À 8 h 30, soit seulement 40 minutes après l’arrivée de Shenda Collin, tout était déjà prêt. La salle d’attente était installée dans le corridor, la salle d’observation dans la cafétéria et des paravents mobiles encadraient les stations de vaccination.

Une autre infirmière du dispensaire, Chantale Dufour, est formée pour administrer les vaccins contre la COVID-19. Pendant une partie de la journée, elles ont aussi reçu l’aide d’une troisième collègue, qui a fait le chemin depuis le CLSC de Schefferville.

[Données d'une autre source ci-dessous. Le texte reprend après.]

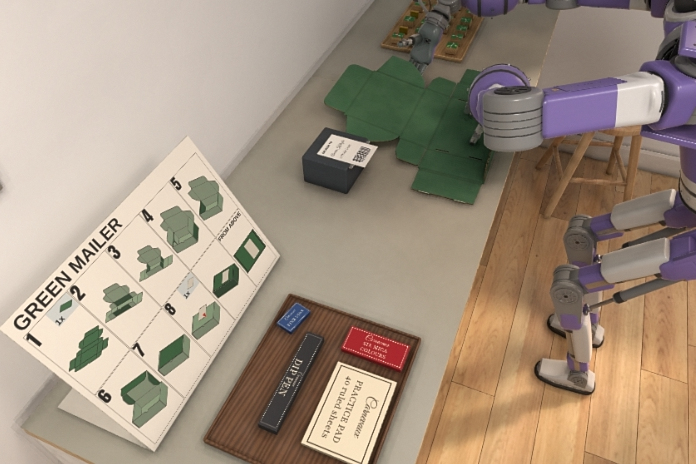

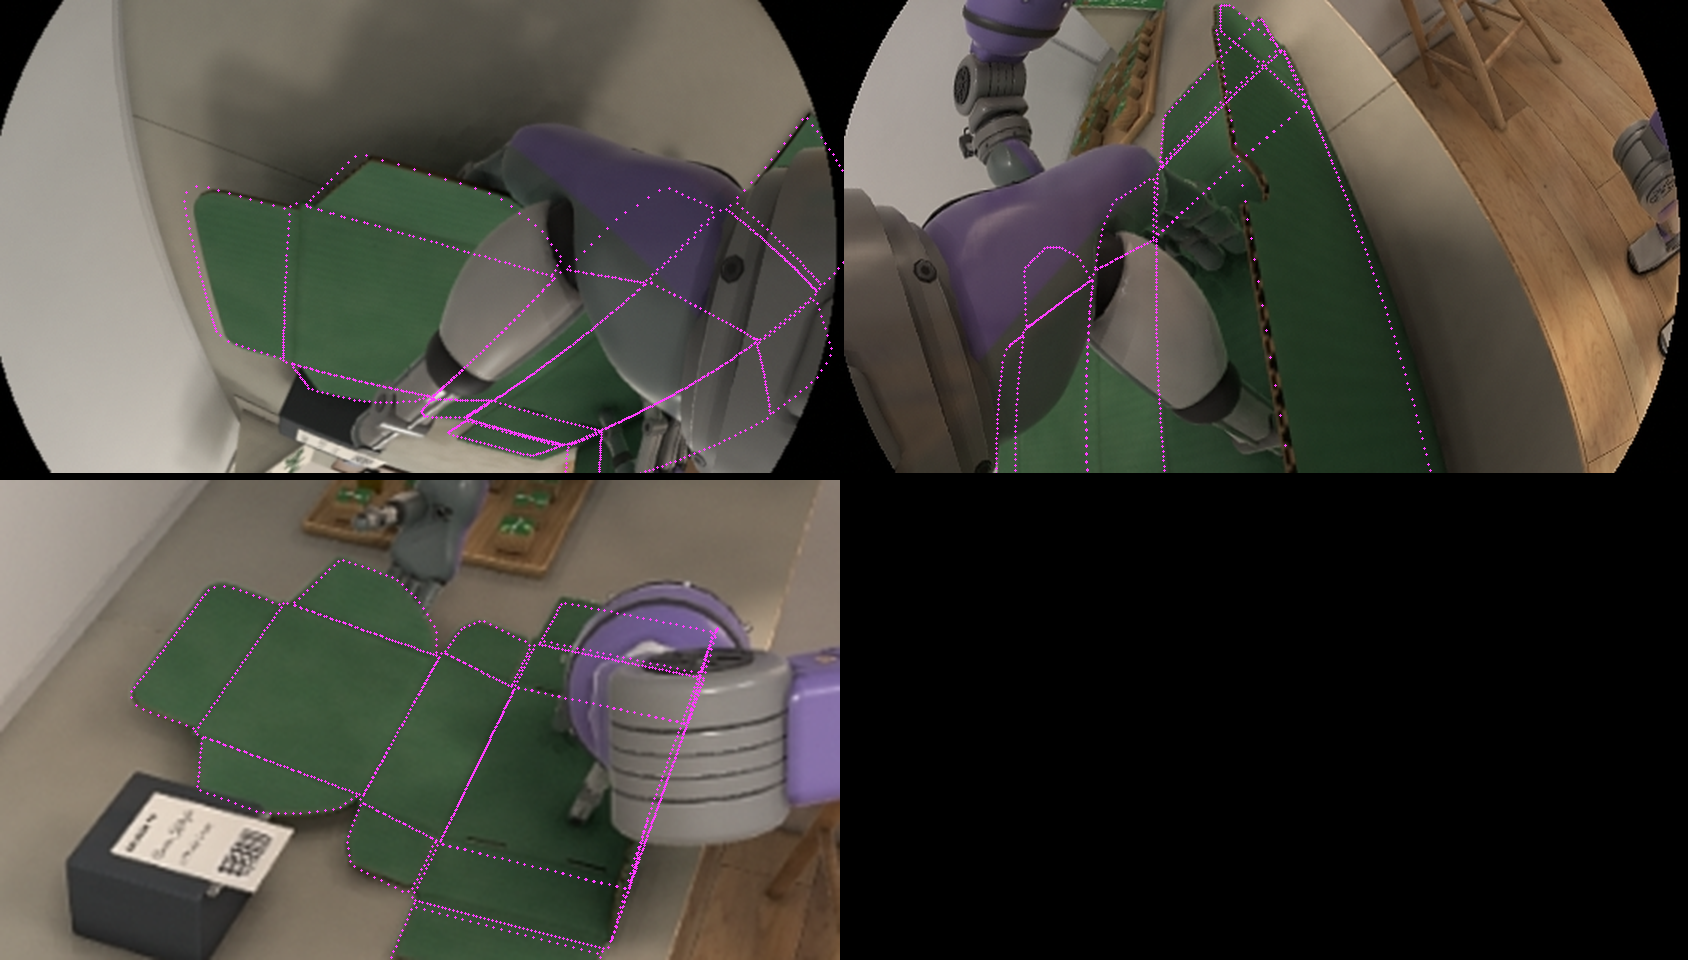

Résultat : 130 personnes ont été vaccinées en une seule journée et aucune dose du vaccin de Moderna n’a été perdue le 15 février à Matimekush-Lac-John.

On était super fiers à 15 h, soulagés et contents d’avoir relevé ce défi.

Shenda Collin, infirmière responsable de la COVID-19 à Matimekush-Lac-John
Le dispensaire vu de l'extérieur, en plein hiver, avec une voiture et des motoneiges devant.

Les membres de la Première Nation de Matimekush se rendent au dispensaire pour obtenir des soins de santé primaires. Lorsqu'ils ont besoin de soins plus importants, ils doivent se rendre par avion à Sept-Îles.

Photo : Gracieuseté : Sylvain Lamothe

Selon le chef de la Première Nation de Matimekush-Lac-John, Réal McKenzie, 50 personnes avaient déjà été vaccinées lors d’une première campagne de vaccination. Au total, 180 personnes, sur une population d’un peu plus de 1000 membres, dont environ 600 adultes, ont donc été vaccinées contre la COVID-19.

Comme un peu partout au Canada, il ignore quand sa communauté recevra d’autres vaccins. Il était donc primordial de ne pas perdre ces 130 doses.